Когда за ней закрылась дверь, Константин постоял, глядя на нее: ему не верилось, что столь очаровательное существо могло бы составить такой план, и более того — уже приступить к его осуществлению. Но тем не менее он не мог отделаться от странного ощущения, что все выйдет точно так, как она и запланировала, и вдруг слегка испугался, как испугался бы любой, обнаружив, что ему уготована судьба марионетки — наподобие тех раскрашенных кукол, которых он нередко видел на уличных представлениях с тех пор, как приехал в Рим, — все движения которой будут подчинены женщине.
Даций вошел и вытер пот со лба, хотя на улице было не жарко.
— Фу, пронесло, — сказал он. — Но больше в такое не влезай, если тебе дорога жизнь.
— Я не имел к этому никакого отношения, — напомнил ему Константин. — Когда, по-твоему, она решила, что выйдет за меня замуж?
— В первый же раз, как увидела тебя, разумеется. Примерно неделю назад.
— Она и впрямь решила это в первый же раз, как увидела меня, — согласился Константин. — Но было это в тот день, когда я чуть не убил Крока в Никомедии.
— Клянусь кровью священного быка! — воскликнул Даций. — Теперь я припоминаю, что там были Максимиан со своей семьей — из-за Максенция. Но ведь тогда Фауста была еще совсем ребенком.
— Не думаю, чтобы Фауста когда-нибудь являлась совсем ребенком, — проговорил Константин с ноткой благоговейного страха в голосе, — Она уже твердо решила, Даций, что я стану императором.
— И что же ты?
— Не нравится мне мысль, что меня будут водить за нос.
— Ни одному женатому это не нравится, но все равно получается одно и то же.
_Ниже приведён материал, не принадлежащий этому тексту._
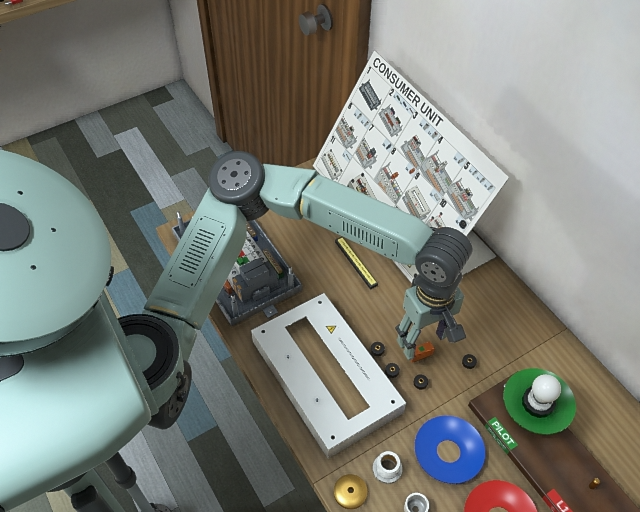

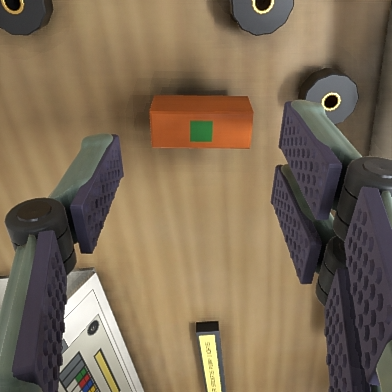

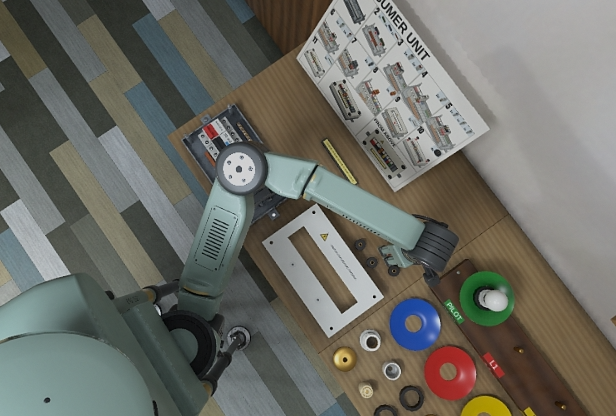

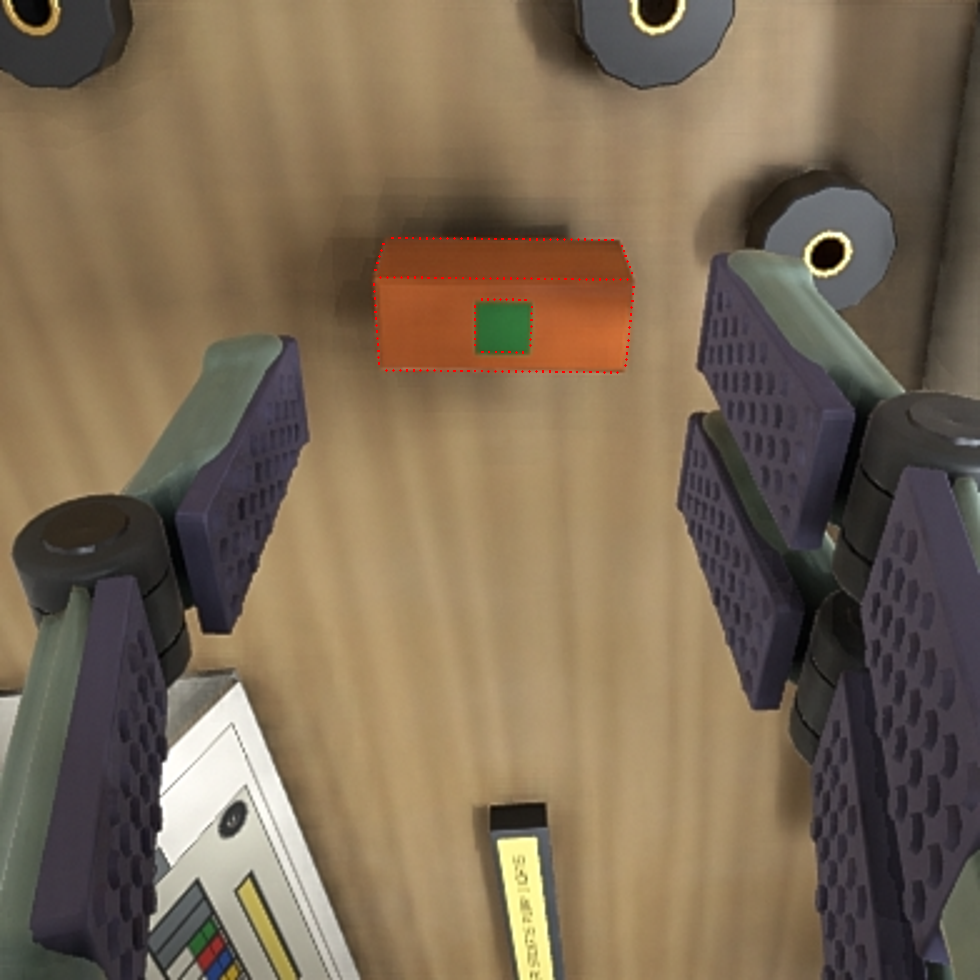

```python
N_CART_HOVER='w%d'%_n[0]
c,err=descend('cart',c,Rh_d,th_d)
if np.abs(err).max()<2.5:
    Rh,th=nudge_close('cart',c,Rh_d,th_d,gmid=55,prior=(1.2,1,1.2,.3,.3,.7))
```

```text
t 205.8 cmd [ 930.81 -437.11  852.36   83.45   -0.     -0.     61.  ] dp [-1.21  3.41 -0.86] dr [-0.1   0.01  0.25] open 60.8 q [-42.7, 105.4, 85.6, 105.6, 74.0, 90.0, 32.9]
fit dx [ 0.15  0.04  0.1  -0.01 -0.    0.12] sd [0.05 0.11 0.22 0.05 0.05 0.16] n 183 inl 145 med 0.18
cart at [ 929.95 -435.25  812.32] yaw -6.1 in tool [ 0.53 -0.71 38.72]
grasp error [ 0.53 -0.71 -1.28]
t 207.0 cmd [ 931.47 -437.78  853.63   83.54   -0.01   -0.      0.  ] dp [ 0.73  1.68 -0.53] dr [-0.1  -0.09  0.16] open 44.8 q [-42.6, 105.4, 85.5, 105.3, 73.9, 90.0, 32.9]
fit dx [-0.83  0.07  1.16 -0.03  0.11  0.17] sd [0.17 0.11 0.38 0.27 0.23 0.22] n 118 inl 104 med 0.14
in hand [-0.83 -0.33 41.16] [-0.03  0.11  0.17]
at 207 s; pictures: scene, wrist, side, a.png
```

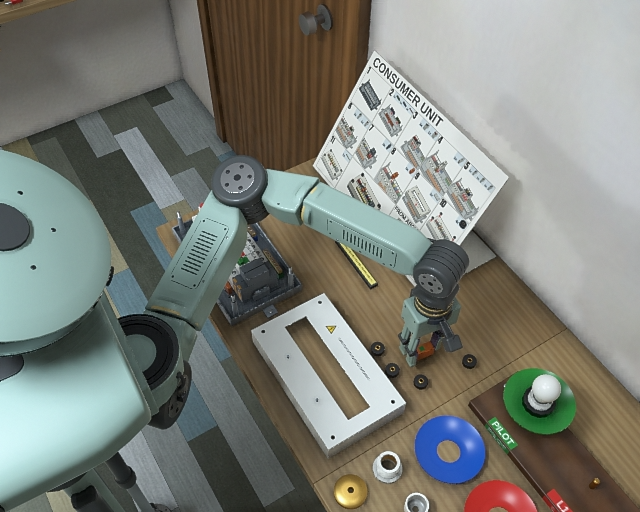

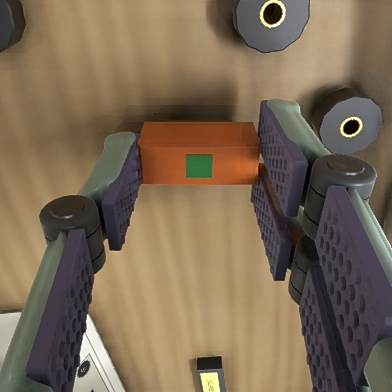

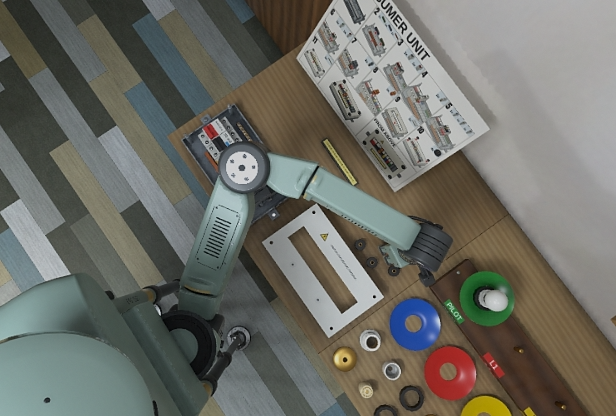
— Со мной не получится, — сказал Константин с внезапно возросшей уверенностью. — Я возьму дела в собственные руки.
— Каким же образом?
— Я хочу Фаусту, и нам с нею нет нужды чего-то ждать. Если я попрошу императора Диоклетиана, чтобы он потребовал у Максимиана отдать мне ее в жены, я уверен, он это сделает.
— В другой раз Диоклетиан мог бы, — согласился Даций, — но не сейчас.
— Почему?
— Я только что видел одного из слуг императора. У Диоклетиана лихорадка, и лекарь советует ему уехать из Рима. Ты знаешь, какие скверные тут лихорадки.
— Куда же мы теперь?
— В Салоны. Это на обратном пути в Никомедию. Мы выезжаем утром, и сейчас не время говорить с ним о личных делах.
— Тогда все остается нерешенным, — запротестовал Константин, но Даций покачал головой.
— Ты остаешься точно там, где и был. Фауста решила сделать тебя императором, — значит, ты им и будешь. И, надеюсь, я не из тех, кто вечно будет стоять у нее на пути.